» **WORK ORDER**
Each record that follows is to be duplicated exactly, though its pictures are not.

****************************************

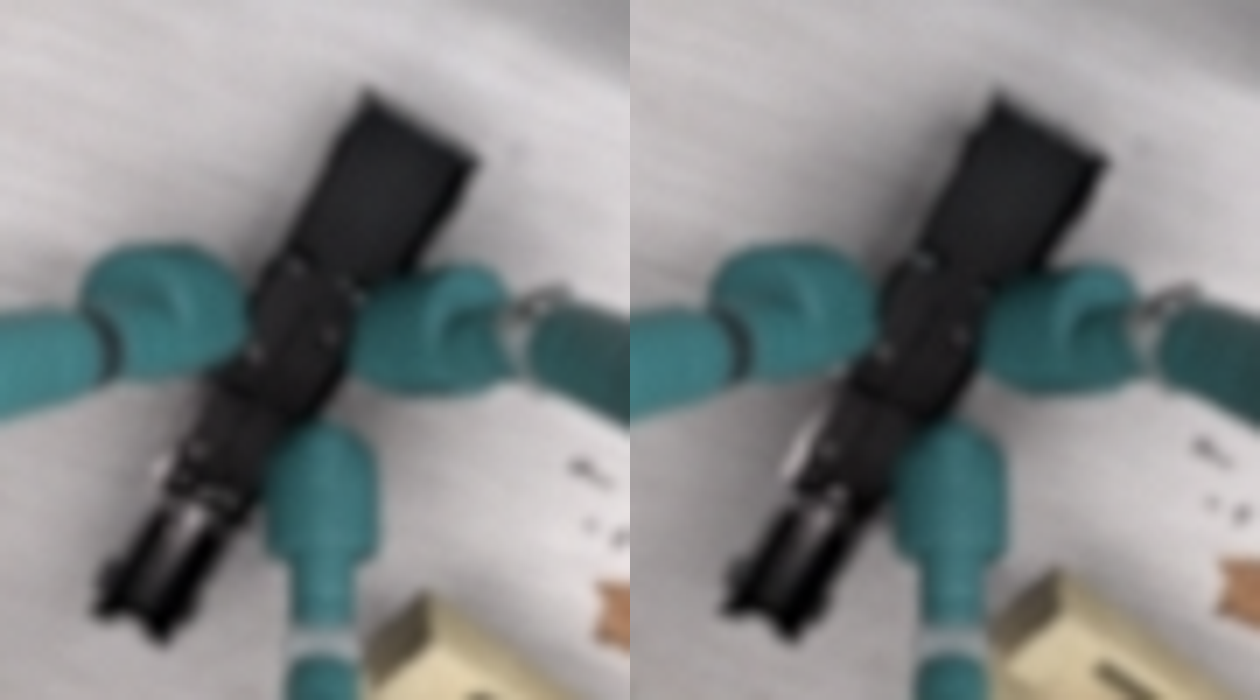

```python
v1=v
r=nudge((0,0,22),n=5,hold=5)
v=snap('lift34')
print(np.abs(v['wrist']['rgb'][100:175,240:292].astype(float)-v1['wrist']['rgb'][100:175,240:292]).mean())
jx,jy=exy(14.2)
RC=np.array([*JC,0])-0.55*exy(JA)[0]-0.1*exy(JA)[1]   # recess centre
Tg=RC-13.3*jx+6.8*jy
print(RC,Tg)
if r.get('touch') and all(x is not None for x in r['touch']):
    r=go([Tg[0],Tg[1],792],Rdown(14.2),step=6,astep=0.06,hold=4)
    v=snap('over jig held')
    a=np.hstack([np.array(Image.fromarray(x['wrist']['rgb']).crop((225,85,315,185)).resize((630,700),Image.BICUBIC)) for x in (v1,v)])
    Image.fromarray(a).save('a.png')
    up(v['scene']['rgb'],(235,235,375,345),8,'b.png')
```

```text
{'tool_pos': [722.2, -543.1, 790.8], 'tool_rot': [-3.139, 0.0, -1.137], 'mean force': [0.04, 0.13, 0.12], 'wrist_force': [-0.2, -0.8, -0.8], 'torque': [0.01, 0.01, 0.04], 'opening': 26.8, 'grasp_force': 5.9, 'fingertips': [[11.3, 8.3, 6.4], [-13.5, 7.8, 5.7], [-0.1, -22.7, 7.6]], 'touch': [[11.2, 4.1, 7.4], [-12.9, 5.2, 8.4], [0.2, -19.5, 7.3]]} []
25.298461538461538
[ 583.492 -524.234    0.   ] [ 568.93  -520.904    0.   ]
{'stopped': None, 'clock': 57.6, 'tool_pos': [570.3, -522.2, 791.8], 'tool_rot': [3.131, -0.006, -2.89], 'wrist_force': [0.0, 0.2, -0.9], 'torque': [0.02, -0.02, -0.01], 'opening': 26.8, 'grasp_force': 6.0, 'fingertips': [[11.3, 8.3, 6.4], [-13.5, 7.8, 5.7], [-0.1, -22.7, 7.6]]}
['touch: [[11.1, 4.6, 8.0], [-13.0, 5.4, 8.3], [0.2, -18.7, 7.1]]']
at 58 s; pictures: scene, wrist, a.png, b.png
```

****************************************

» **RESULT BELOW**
```python
v1=v
r=nudge((0,0,22),n=5,hold=5)
v=snap('lift34')
print(np.abs(v['wrist']['rgb'][100:175,240:292].astype(float)-v1['wrist']['rgb'][100:175,240:292]).mean())
jx,jy=exy(14.2)
RC=np.array([*JC,0])-0.55*exy(JA)[0]-0.1*exy(JA)[1]   # recess centre
Tg=RC-13.3*jx+6.8*jy
print(RC,Tg)
if r.get('touch') and all(x is not None for x in r['touch']):
    r=go([Tg[0],Tg[1],792],Rdown(14.2),step=6,astep=0.06,hold=4)
    v=snap('over jig held')
    a=np.hstack([np.array(Image.fromarray(x['wrist']['rgb']).crop((225,85,315,185)).resize((630,700),Image.BICUBIC)) for x in (v1,v)])
    Image.fromarray(a).save('a.png')
    up(v['scene']['rgb'],(235,235,375,345),8,'b.png')
```

```text
{'tool_pos': [722.2, -543.1, 790.8], 'tool_rot': [-3.139, 0.0, -1.137], 'mean force': [0.04, 0.13, 0.12], 'wrist_force': [-0.2, -0.8, -0.8], 'torque': [0.01, 0.01, 0.04], 'opening': 26.8, 'grasp_force': 5.9, 'fingertips': [[11.3, 8.3, 6.4], [-13.5, 7.8, 5.7], [-0.1, -22.7, 7.6]], 'touch': [[11.2, 4.1, 7.4], [-12.9, 5.2, 8.4], [0.2, -19.5, 7.3]]} []
25.298461538461538
[ 583.492 -524.234    0.   ] [ 568.93  -520.904    0.   ]
{'stopped': None, 'clock': 57.6, 'tool_pos': [570.3, -522.2, 791.8], 'tool_rot': [3.131, -0.006, -2.89], 'wrist_force': [0.0, 0.2, -0.9], 'torque': [0.02, -0.02, -0.01], 'opening': 26.8, 'grasp_force': 6.0, 'fingertips': [[11.3, 8.3, 6.4], [-13.5, 7.8, 5.7], [-0.1, -22.7, 7.6]]}
['touch: [[11.1, 4.6, 8.0], [-13.0, 5.4, 8.3], [0.2, -18.7, 7.1]]']
at 58 s; pictures: scene, wrist, a.png, b.png
```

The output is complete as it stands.